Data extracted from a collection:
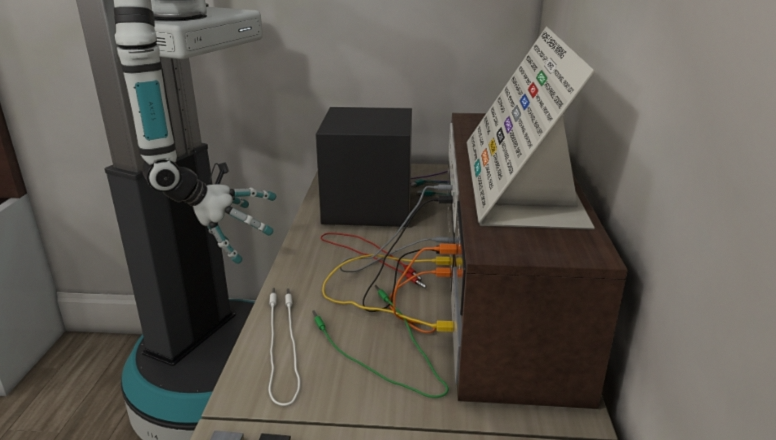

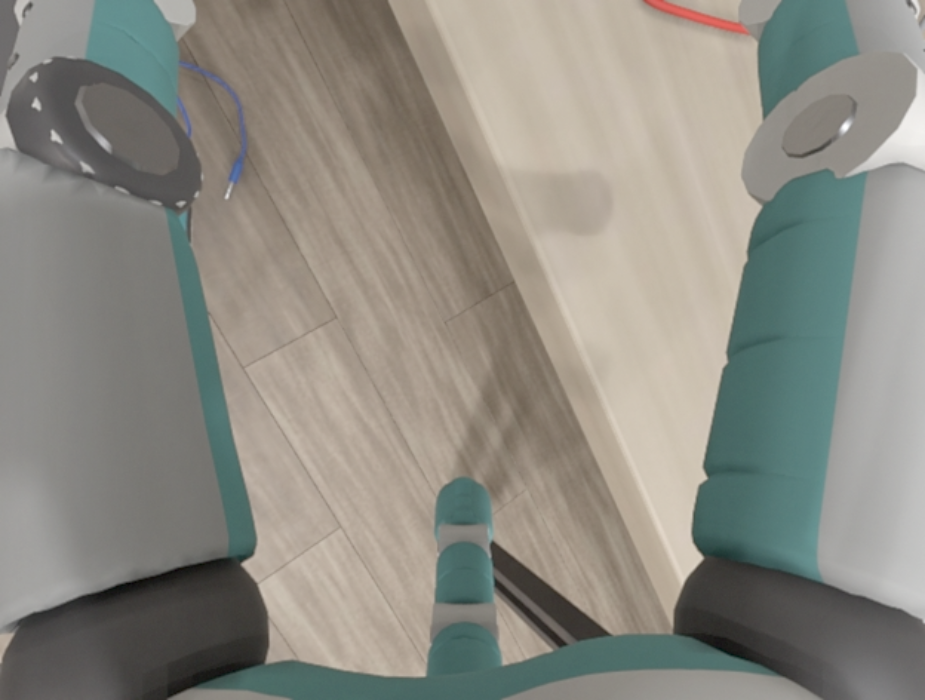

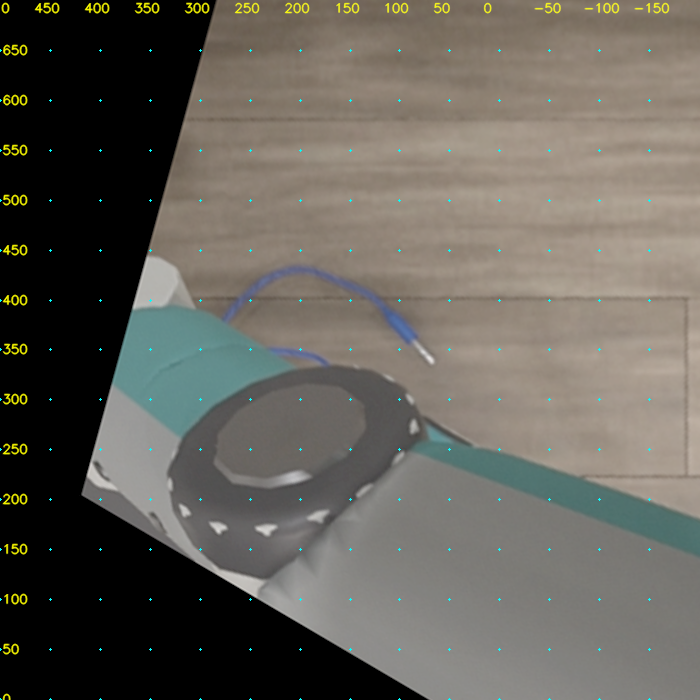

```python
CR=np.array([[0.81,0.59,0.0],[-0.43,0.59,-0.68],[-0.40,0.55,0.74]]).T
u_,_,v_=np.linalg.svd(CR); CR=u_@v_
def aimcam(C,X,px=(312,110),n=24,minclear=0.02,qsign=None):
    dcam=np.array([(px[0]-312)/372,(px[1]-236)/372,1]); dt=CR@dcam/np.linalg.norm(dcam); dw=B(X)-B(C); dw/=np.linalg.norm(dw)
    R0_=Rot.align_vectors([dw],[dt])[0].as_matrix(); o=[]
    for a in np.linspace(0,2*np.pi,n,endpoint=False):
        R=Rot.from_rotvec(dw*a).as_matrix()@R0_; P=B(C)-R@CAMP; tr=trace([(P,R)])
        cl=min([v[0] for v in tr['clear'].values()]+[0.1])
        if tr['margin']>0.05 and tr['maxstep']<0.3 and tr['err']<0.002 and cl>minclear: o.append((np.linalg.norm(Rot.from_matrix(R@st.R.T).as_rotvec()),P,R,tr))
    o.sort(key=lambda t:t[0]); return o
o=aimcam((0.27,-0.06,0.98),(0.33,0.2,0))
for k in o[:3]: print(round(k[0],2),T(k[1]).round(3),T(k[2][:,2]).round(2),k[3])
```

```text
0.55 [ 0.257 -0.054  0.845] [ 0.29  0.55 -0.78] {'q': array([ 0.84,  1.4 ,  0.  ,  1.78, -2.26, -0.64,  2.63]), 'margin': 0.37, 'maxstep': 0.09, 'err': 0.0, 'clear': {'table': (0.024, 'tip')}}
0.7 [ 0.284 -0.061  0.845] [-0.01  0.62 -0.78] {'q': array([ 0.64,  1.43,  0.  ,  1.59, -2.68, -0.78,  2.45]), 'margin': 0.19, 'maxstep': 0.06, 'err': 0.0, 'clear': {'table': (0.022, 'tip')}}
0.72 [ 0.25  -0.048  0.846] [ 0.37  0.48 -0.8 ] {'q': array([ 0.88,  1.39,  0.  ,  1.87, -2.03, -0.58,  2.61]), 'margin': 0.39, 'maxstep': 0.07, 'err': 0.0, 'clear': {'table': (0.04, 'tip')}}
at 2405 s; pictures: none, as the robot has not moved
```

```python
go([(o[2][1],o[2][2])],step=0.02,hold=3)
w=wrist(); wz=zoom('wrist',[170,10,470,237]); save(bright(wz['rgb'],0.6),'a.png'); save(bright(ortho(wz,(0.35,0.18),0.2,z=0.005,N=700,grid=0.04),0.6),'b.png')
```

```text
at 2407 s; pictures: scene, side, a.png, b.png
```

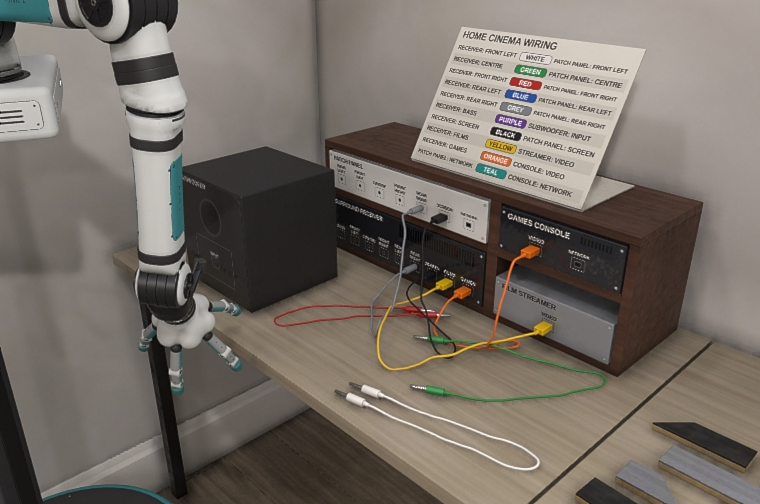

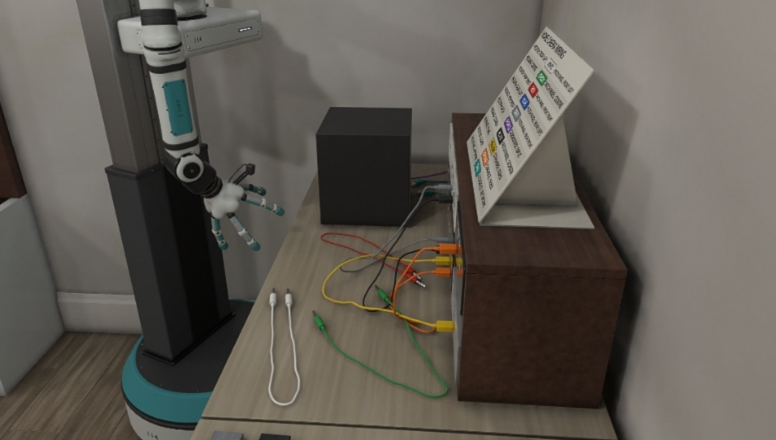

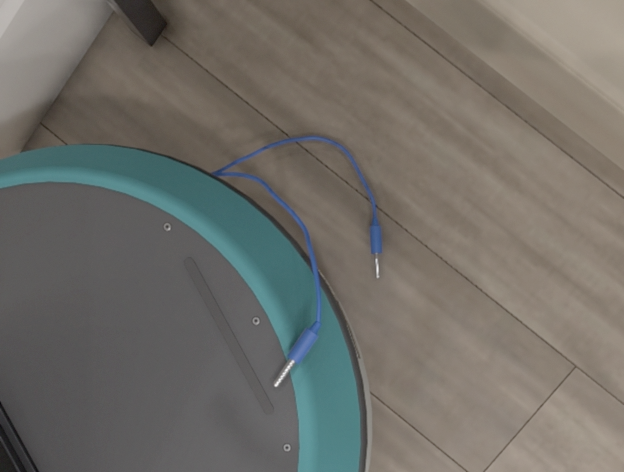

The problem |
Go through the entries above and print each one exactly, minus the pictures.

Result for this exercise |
```python
CR=np.array([[0.81,0.59,0.0],[-0.43,0.59,-0.68],[-0.40,0.55,0.74]]).T
u_,_,v_=np.linalg.svd(CR); CR=u_@v_
def aimcam(C,X,px=(312,110),n=24,minclear=0.02,qsign=None):
    dcam=np.array([(px[0]-312)/372,(px[1]-236)/372,1]); dt=CR@dcam/np.linalg.norm(dcam); dw=B(X)-B(C); dw/=np.linalg.norm(dw)
    R0_=Rot.align_vectors([dw],[dt])[0].as_matrix(); o=[]
    for a in np.linspace(0,2*np.pi,n,endpoint=False):
        R=Rot.from_rotvec(dw*a).as_matrix()@R0_; P=B(C)-R@CAMP; tr=trace([(P,R)])
        cl=min([v[0] for v in tr['clear'].values()]+[0.1])
        if tr['margin']>0.05 and tr['maxstep']<0.3 and tr['err']<0.002 and cl>minclear: o.append((np.linalg.norm(Rot.from_matrix(R@st.R.T).as_rotvec()),P,R,tr))
    o.sort(key=lambda t:t[0]); return o
o=aimcam((0.27,-0.06,0.98),(0.33,0.2,0))
for k in o[:3]: print(round(k[0],2),T(k[1]).round(3),T(k[2][:,2]).round(2),k[3])
```

```text
0.55 [ 0.257 -0.054  0.845] [ 0.29  0.55 -0.78] {'q': array([ 0.84,  1.4 ,  0.  ,  1.78, -2.26, -0.64,  2.63]), 'margin': 0.37, 'maxstep': 0.09, 'err': 0.0, 'clear': {'table': (0.024, 'tip')}}
0.7 [ 0.284 -0.061  0.845] [-0.01  0.62 -0.78] {'q': array([ 0.64,  1.43,  0.  ,  1.59, -2.68, -0.78,  2.45]), 'margin': 0.19, 'maxstep': 0.06, 'err': 0.0, 'clear': {'table': (0.022, 'tip')}}
0.72 [ 0.25  -0.048  0.846] [ 0.37  0.48 -0.8 ] {'q': array([ 0.88,  1.39,  0.  ,  1.87, -2.03, -0.58,  2.61]), 'margin': 0.39, 'maxstep': 0.07, 'err': 0.0, 'clear': {'table': (0.04, 'tip')}}
at 2405 s; pictures: none, as the robot has not moved
```

```python
go([(o[2][1],o[2][2])],step=0.02,hold=3)
w=wrist(); wz=zoom('wrist',[170,10,470,237]); save(bright(wz['rgb'],0.6),'a.png'); save(bright(ortho(wz,(0.35,0.18),0.2,z=0.005,N=700,grid=0.04),0.6),'b.png')
```

```text
at 2407 s; pictures: scene, side, a.png, b.png
```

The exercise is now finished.